I have an unusual background for a chocolate maker/chocolatier: most of my working life has been spent as a specialist in Intensive Care Medicine at the Prince of Wales Hospital in Hong Kong. I knew long before I retired that a life of pure leisure after retirement wouldn’t suit me and, originally, I planned to go to culinary school and then work as a chef after I retired from medicine. However, about 6 years before retirement I (stupidly) promised my daughter that I would cook a 21 course meal for 21 of her friends for her 21st birthday. I cooked non-stop from 1.30 pm to 1.30 am and was so exhausted at the end that it brought home what I should have known before: being a chef is not for old men.

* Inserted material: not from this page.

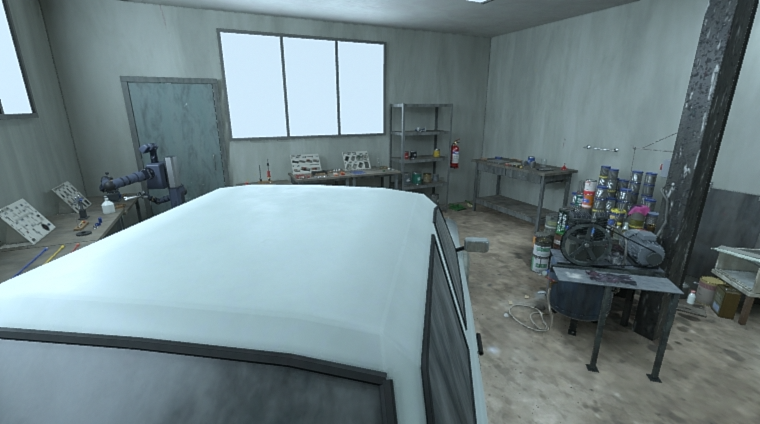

Chocolate making, on the other hand, is rather more manageable and less anti-social but still gives me the opportunity to play with flavours. And working in a luxury business where quality and service are paramount is a natural progression from a career where giving patients the best care is the highest priority.
As you may have read in Our Story, we started making chocolate because we wanted to avoid supporting child slavery, after all child slavery is not something that you can rationalise as being “kind of okay”! Making our own chocolate may seem an extreme reaction, but it’s more understandable when you realize that we have an unusual approach to food in our home: we try to make everything from scratch. For example, we make our own jam, ice cream, bread, biscuits, cakes, yogurt, ricotta, charcuterie, vinegar, gin and smoked salmon.
We put the same level of care into our chocolates, not only making the chocolate ourselves but also all of the fillings and even some of the ingredients for the fillings.